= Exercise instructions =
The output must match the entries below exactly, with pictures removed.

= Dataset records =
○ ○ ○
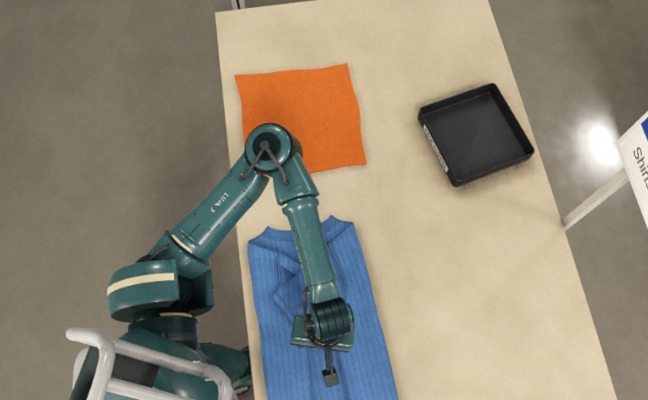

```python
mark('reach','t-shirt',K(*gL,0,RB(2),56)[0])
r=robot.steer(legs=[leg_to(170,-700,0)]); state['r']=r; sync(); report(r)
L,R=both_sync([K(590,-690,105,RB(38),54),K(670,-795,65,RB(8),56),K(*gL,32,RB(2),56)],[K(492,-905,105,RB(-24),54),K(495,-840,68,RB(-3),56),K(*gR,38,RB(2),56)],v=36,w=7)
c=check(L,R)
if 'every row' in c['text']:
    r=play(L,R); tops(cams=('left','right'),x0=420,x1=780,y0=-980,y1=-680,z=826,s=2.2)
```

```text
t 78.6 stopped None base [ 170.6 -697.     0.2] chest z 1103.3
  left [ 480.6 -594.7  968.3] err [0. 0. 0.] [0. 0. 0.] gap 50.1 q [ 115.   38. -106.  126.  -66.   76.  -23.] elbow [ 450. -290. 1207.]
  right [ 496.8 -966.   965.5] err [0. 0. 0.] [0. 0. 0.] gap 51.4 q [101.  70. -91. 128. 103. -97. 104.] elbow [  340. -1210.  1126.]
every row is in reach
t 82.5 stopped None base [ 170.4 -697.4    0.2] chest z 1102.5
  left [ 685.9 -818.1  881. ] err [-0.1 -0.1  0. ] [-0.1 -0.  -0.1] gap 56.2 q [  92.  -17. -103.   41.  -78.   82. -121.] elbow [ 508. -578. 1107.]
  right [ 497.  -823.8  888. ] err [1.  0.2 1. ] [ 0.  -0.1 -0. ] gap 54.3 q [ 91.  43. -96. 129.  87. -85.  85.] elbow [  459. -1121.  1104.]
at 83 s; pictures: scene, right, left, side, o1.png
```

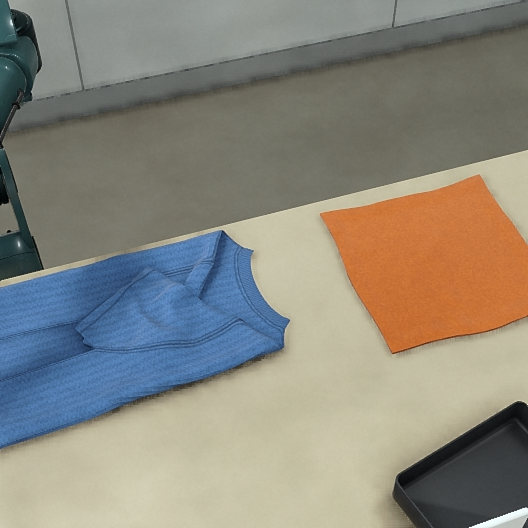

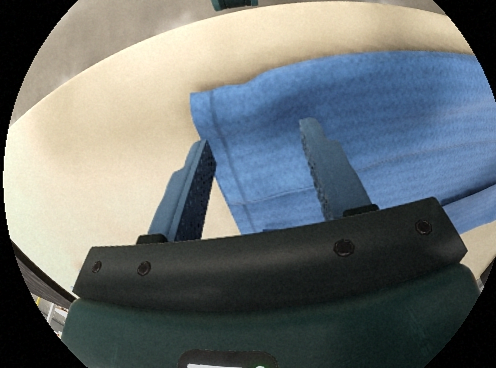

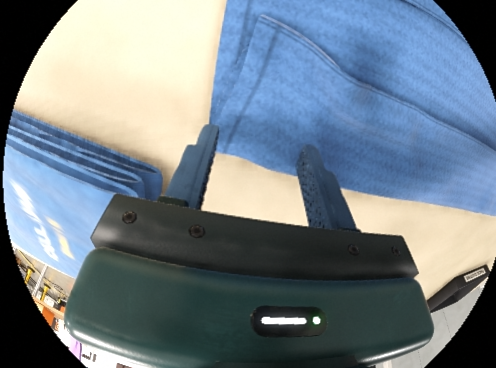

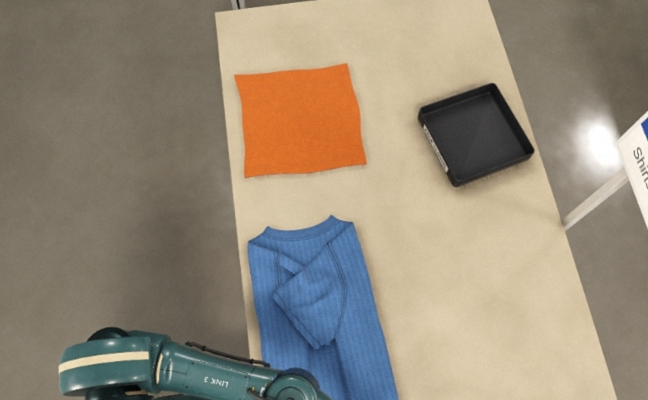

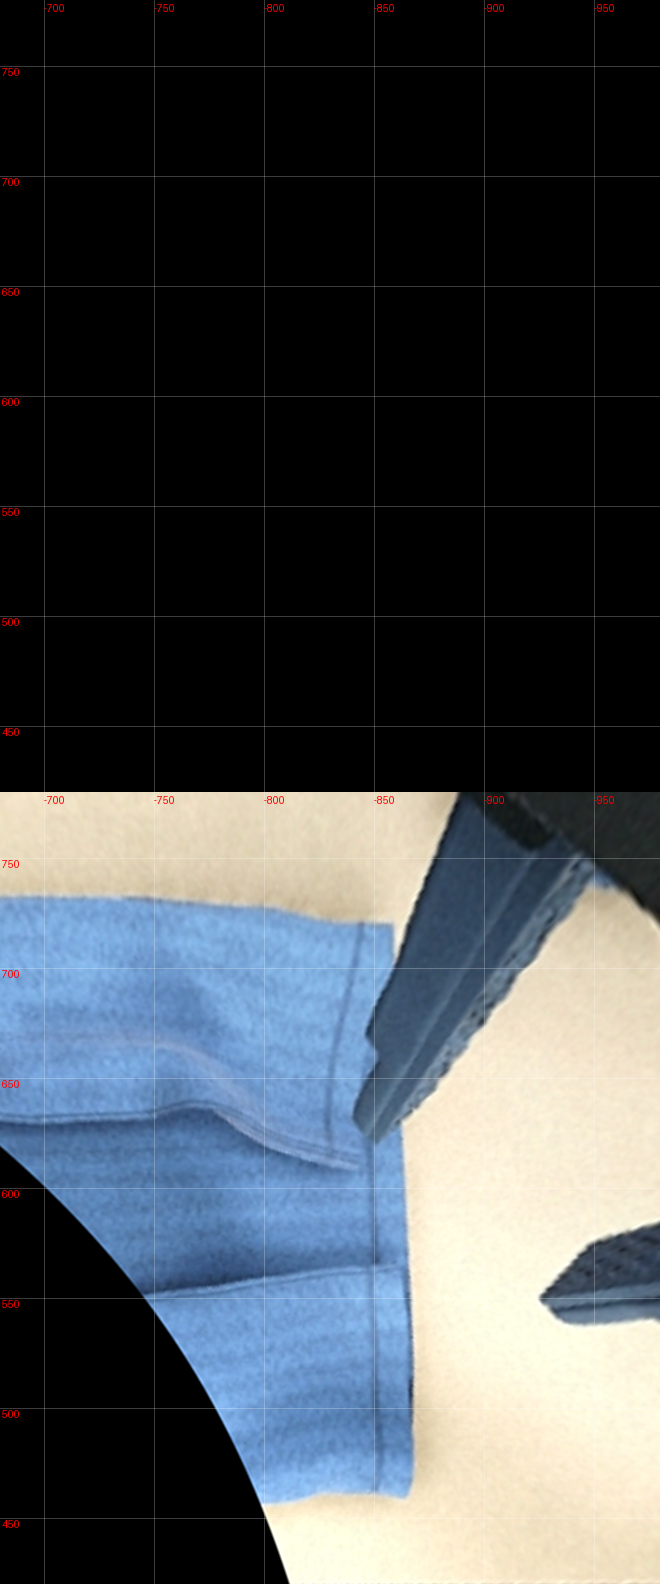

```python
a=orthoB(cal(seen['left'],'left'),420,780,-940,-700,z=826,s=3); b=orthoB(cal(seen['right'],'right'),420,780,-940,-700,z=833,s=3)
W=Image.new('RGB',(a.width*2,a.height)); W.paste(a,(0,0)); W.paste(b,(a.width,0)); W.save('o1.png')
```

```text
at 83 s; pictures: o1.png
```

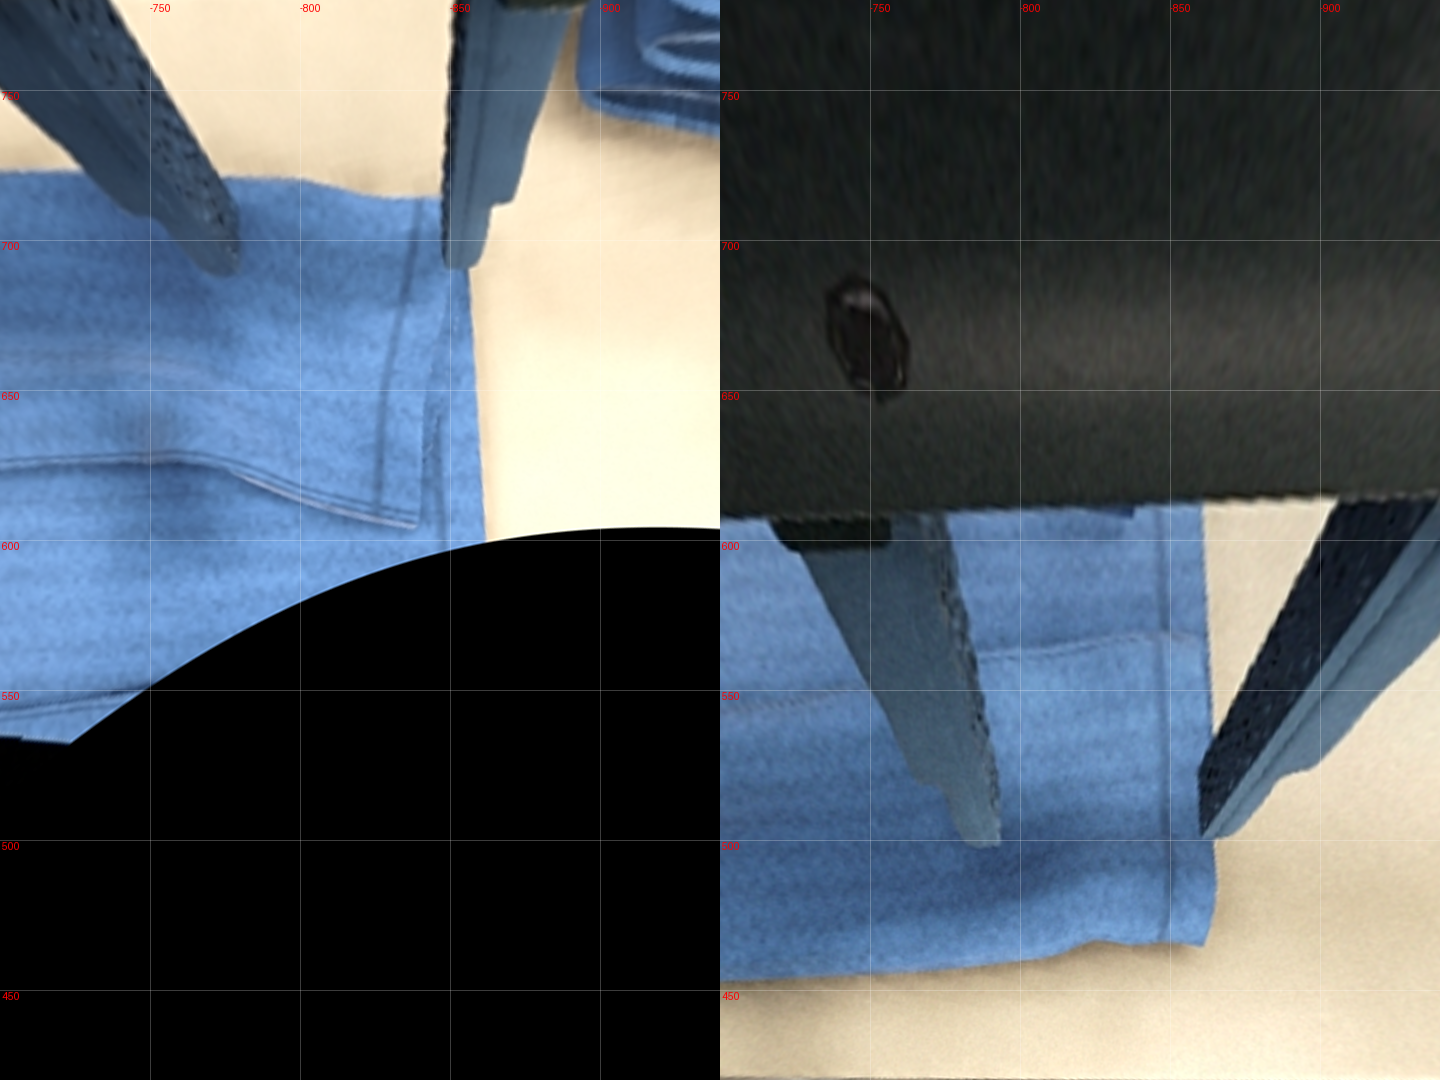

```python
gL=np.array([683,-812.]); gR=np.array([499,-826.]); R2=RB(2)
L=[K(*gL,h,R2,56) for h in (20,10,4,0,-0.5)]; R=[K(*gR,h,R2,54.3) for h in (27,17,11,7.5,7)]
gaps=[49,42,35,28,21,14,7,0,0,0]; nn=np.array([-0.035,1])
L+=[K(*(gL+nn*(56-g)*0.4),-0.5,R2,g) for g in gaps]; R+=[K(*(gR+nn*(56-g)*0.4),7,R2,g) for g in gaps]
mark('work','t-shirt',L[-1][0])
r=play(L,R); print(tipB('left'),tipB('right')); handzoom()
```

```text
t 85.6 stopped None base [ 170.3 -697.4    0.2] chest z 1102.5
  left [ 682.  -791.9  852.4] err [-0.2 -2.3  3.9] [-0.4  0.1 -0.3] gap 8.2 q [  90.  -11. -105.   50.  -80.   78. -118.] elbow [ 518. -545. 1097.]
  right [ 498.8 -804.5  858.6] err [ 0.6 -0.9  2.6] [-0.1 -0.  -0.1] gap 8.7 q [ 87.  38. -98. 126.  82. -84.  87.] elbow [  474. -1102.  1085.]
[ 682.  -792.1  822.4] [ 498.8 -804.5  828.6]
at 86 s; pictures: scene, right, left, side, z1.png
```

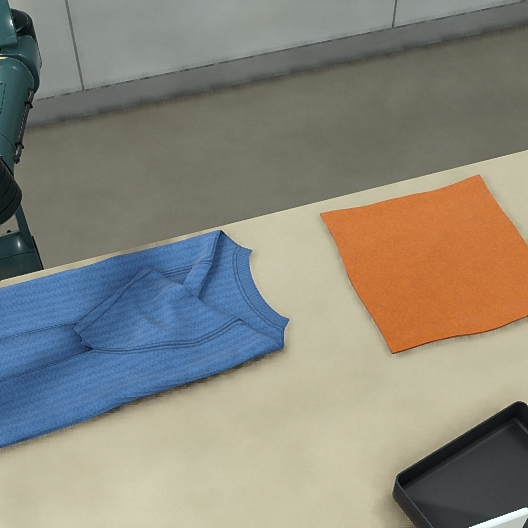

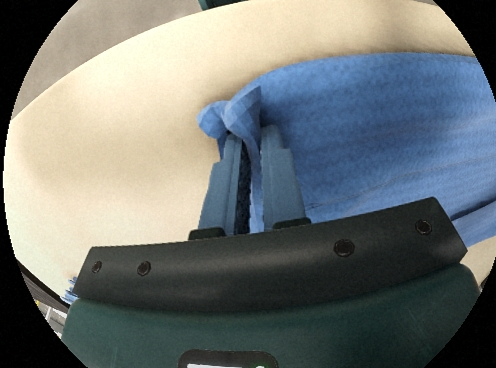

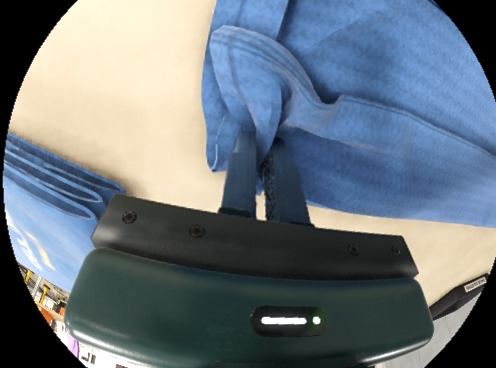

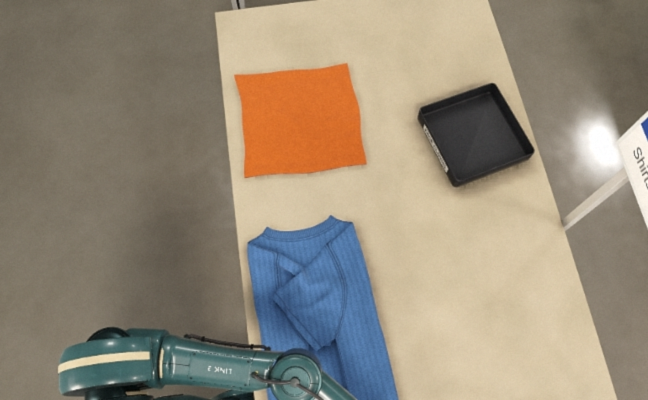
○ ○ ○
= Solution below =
```python
mark('reach','t-shirt',K(*gL,0,RB(2),56)[0])
r=robot.steer(legs=[leg_to(170,-700,0)]); state['r']=r; sync(); report(r)
L,R=both_sync([K(590,-690,105,RB(38),54),K(670,-795,65,RB(8),56),K(*gL,32,RB(2),56)],[K(492,-905,105,RB(-24),54),K(495,-840,68,RB(-3),56),K(*gR,38,RB(2),56)],v=36,w=7)
c=check(L,R)
if 'every row' in c['text']:
    r=play(L,R); tops(cams=('left','right'),x0=420,x1=780,y0=-980,y1=-680,z=826,s=2.2)
```

```text
t 78.6 stopped None base [ 170.6 -697.     0.2] chest z 1103.3
  left [ 480.6 -594.7  968.3] err [0. 0. 0.] [0. 0. 0.] gap 50.1 q [ 115.   38. -106.  126.  -66.   76.  -23.] elbow [ 450. -290. 1207.]
  right [ 496.8 -966.   965.5] err [0. 0. 0.] [0. 0. 0.] gap 51.4 q [101.  70. -91. 128. 103. -97. 104.] elbow [  340. -1210.  1126.]
every row is in reach
t 82.5 stopped None base [ 170.4 -697.4    0.2] chest z 1102.5
  left [ 685.9 -818.1  881. ] err [-0.1 -0.1  0. ] [-0.1 -0.  -0.1] gap 56.2 q [  92.  -17. -103.   41.  -78.   82. -121.] elbow [ 508. -578. 1107.]
  right [ 497.  -823.8  888. ] err [1.  0.2 1. ] [ 0.  -0.1 -0. ] gap 54.3 q [ 91.  43. -96. 129.  87. -85.  85.] elbow [  459. -1121.  1104.]
at 83 s; pictures: scene, right, left, side, o1.png
```






```python
a=orthoB(cal(seen['left'],'left'),420,780,-940,-700,z=826,s=3); b=orthoB(cal(seen['right'],'right'),420,780,-940,-700,z=833,s=3)
W=Image.new('RGB',(a.width*2,a.height)); W.paste(a,(0,0)); W.paste(b,(a.width,0)); W.save('o1.png')
```

```text
at 83 s; pictures: o1.png
```


```python
gL=np.array([683,-812.]); gR=np.array([499,-826.]); R2=RB(2)
L=[K(*gL,h,R2,56) for h in (20,10,4,0,-0.5)]; R=[K(*gR,h,R2,54.3) for h in (27,17,11,7.5,7)]
gaps=[49,42,35,28,21,14,7,0,0,0]; nn=np.array([-0.035,1])
L+=[K(*(gL+nn*(56-g)*0.4),-0.5,R2,g) for g in gaps]; R+=[K(*(gR+nn*(56-g)*0.4),7,R2,g) for g in gaps]
mark('work','t-shirt',L[-1][0])
r=play(L,R); print(tipB('left'),tipB('right')); handzoom()
```

```text
t 85.6 stopped None base [ 170.3 -697.4    0.2] chest z 1102.5
  left [ 682.  -791.9  852.4] err [-0.2 -2.3  3.9] [-0.4  0.1 -0.3] gap 8.2 q [  90.  -11. -105.   50.  -80.   78. -118.] elbow [ 518. -545. 1097.]
  right [ 498.8 -804.5  858.6] err [ 0.6 -0.9  2.6] [-0.1 -0.  -0.1] gap 8.7 q [ 87.  38. -98. 126.  82. -84.  87.] elbow [  474. -1102.  1085.]
[ 682.  -792.1  822.4] [ 498.8 -804.5  828.6]
at 86 s; pictures: scene, right, left, side, z1.png
```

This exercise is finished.